仙台の消防団で不正受給 監査委員が市長に返還を勧告 | 公務員ニュース

仙台の消防団で不正受給 監査委員が市長に返還を勧告

宮城県仙台市内の消防団において出場報酬が不正に受給されていた問題で、同市の監査委員は5日、活動の実態がないまま請求されていた団員2人分の合計8,800円について、該当する団員に返還させるよう市長に対して勧告を行いました。返還の期限は30日とされています。この2人は、すでに処分が行われた団員とは別の人物とのことです。

この問題は、住民1人が4月10日に住民監査請求を行ったことで明らかになりました。請求を行った住民は、宮城野消防団の1分団で自身が庶務を担当していた2024年2月から2025年4月までの期間に、組織的な架空請求が計113件(約49万7,000円)にわたって続いていたとし、分団に対して公金の返還を求めるよう請求していました。
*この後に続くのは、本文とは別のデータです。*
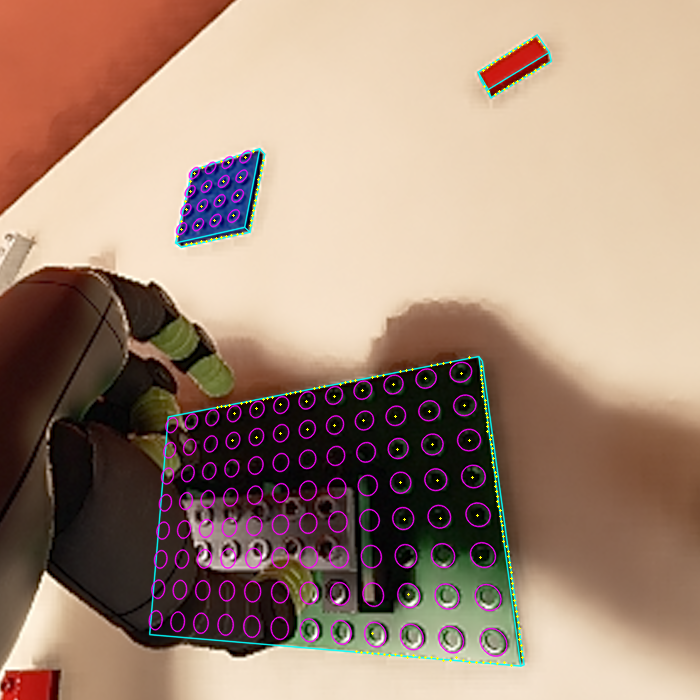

住民の話によると、幹部会議という名目で居酒屋での飲食代を請求したり、団員に支給される年間の報酬の一部を分団の運営費として強制的に集めたりしていたとされています。住民は2025年5月に市へ内部通報を行い、それを受けて市消防局が調査を実施したものの、2026年2月に発表された調査結果が不十分であったことから、今回の監査請求に至ったと説明しています。

今回の監査結果では、2025年3月3日の春季火災予防運動における防火広報やビラ配りの活動として請求されていた2人分の計8,800円について、実際の活動が行われていなかったと認定されました。一方で、上役などからの指示によって組織的に行われたと認めることはできないと判断され、団員個人に返還を求めるよう市長に勧告する形となりました。

監査結果の発表を受けて市消防局は、勧告を真摯に受け止め、再発防止に努めるというコメントを出しています。

現在、市消防局は市内にある全ての消防団(7消防団56分団、団員約1,770人)を対象に、保管されている過去5年分の書類から出動した団員の数や活動の実態などを確認し、公金から支払われる出場報酬が適切に処理されているかどうかの調査を進めています。